The Fayette Citizen-Opinion Page
Friday, October 29, 1999
A suggestion on whom NOT to vote for in PTC

By CAL BEVERLY
Publisher

Until Wednesday afternoon, I had not intended to occupy this space or have any comment on the Peachtree City Council races next Tuesday. That was before a telephone call to me from one of the three candidates for the open seat.

Dr. Bruce Perlman wanted to make sure I received a fax that consisted of two pages: a title page and a copy of a 1995 campaign contribution report from one of his opponents, Dan Tennant.

I asked Dr. Perlman if he had been interviewed by our reporter for a story on the candidates in the two contests (elsewhere on this page and in this issue).

He replied that he had not spoken with our reporter and did not intend to be interviewed for the pre-election story.

When I closed my gaping mouth — no candidate I can remember in a Peachtree City race has ever refused to be interviewed — I asked him why. Why would he refuse to be interviewed for a story that would give voters more information about the candidates?

“I just don't think it's appropriate,” Dr. Perlman answered. “I was offered a choice, and I made my choice.”

His choice was to fax a one-paragraph note that talked about trust and then attacked his two opponents for taking political contributions from developers. He said that Tennant accepted a $1,000 contribution from John Proffitt in Tennant's 1995 write-in campaign. And he charged that Chuck Lehman, his other opponent, took money from Bob Adams Homes.

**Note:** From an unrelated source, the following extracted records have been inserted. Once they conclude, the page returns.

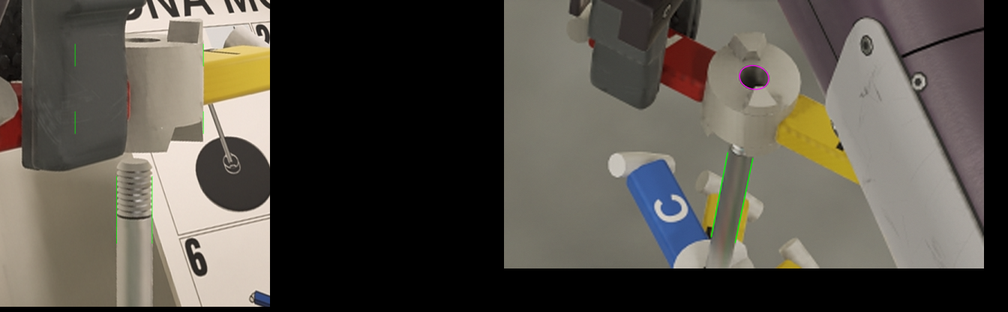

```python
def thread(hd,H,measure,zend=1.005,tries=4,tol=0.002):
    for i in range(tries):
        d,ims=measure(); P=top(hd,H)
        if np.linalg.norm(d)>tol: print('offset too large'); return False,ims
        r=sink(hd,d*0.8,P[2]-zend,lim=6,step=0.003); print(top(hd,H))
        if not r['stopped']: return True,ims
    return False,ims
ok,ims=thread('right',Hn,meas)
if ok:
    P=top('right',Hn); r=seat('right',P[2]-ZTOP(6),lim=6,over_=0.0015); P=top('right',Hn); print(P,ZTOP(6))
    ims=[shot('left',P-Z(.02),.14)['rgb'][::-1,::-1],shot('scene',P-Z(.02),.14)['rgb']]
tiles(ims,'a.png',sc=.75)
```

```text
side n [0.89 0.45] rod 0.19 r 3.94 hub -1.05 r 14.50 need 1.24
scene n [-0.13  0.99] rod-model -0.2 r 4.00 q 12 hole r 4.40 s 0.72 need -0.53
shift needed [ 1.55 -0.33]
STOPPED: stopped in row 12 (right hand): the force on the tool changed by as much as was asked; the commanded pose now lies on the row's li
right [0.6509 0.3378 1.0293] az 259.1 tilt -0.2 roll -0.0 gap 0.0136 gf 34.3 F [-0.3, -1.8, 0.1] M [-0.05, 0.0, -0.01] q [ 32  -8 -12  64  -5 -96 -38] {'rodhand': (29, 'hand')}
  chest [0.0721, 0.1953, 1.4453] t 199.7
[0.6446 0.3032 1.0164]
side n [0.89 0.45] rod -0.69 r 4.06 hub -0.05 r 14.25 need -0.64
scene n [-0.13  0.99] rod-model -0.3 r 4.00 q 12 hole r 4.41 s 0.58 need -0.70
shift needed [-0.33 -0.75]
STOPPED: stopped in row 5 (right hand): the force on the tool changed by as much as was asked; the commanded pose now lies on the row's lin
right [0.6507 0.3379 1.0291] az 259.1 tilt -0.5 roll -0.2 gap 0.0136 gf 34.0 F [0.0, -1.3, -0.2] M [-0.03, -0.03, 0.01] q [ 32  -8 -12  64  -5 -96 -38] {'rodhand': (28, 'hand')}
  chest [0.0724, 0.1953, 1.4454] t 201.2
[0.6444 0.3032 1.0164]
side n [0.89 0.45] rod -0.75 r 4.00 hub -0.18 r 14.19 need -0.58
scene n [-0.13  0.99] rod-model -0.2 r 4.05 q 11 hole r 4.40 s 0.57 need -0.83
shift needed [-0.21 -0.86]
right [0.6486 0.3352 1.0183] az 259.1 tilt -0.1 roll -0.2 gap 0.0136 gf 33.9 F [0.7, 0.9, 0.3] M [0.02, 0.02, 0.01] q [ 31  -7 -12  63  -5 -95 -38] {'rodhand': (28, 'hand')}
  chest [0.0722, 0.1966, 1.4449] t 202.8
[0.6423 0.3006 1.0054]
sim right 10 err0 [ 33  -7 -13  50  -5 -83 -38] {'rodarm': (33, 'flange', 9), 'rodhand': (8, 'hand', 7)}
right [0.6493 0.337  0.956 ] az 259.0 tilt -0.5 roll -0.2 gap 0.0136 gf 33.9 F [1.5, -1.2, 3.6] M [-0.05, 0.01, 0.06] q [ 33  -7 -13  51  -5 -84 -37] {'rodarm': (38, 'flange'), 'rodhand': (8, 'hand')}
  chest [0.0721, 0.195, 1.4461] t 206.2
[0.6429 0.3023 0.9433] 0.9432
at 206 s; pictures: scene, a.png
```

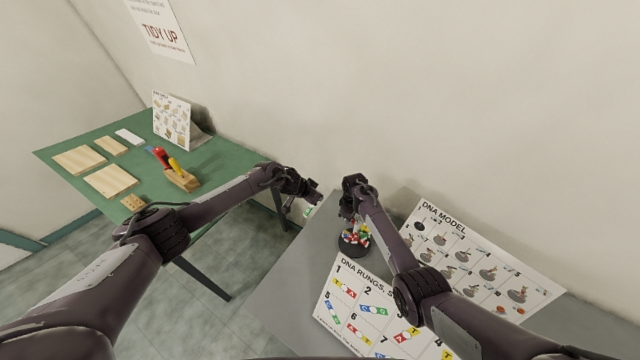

He labels himself as “the only candidate who has refused to take political contributions from Peachtree City developers.”

What the good doctor conveniently fails to note is that he has raised more than twice as much money — $13,215 as of Oct. 18 — as his two opponents put together. In fact, many of his contributors are doctors and medically-related businesses with addresses in Atlanta. Not exactly a homegrown group of grassroots supporters.

Perlman also has received money from two contributors who list their occupations as “Marketing/Realtor” and “Contractor/Realtor.” One of those contributors is a top executive with a commercial developer currently doing business in Peachtree City and Fayette County.

So it seems that the good doctor is not giving you the full picture and is not telling the whole truth, although his faxed statement reads, “The major issue in this campaign, however, is trust. Who can you trust...?”

Indeed, who can you trust?

It also seems the good doctor is paying for an attack telephone campaign that disguises itself as a “poll.” If you don't give the right answer to the phone “pollster,” you get a spiel about how the good doctor's opponents are deep into the developers' pockets.

Just for the sake of his own ethical responsibility, Dr. Perlman ought to disavow such dirty-trick tactics. However, I'm told that the good doctor admitted that his “consultants” were conducting just such phone calls, that it was not illegal, and that he did not intend to put a stop to them. This admission, I'm told, occurred after Lehman confronted Perlman Wednesday at the good doctor's office in Peachtree City. Both Lehman and Tennant supporters reported getting such misleading calls.

What steams me most, though, is the good doctor's blithe dismissal of an interview. I guess he just doesn't believe he has to answer face-to-face, in-person questions that might depart from his well-organized Clintonesque script. It's the Clinton way: Just smile, ignore the embarrassing questions, and attack, attack, attack.

Should he be elected, the good doctor's service on the city council would be sullied by such a disregard for plain truth and public accountability.

I'm not going to tell you whom I think you ought to vote for in either of the two Peachtree City races. But I can recommend someone I think you should NOT vote for.

Dr. Perlman should confine his expertise to serving his medical patients. In the field of public service — just based on his campaign record so far — the good doctor is guilty of malpractice.

[Editor and publisher Cal Beverly has lived and voted in Peachtree City for close to 23 years.]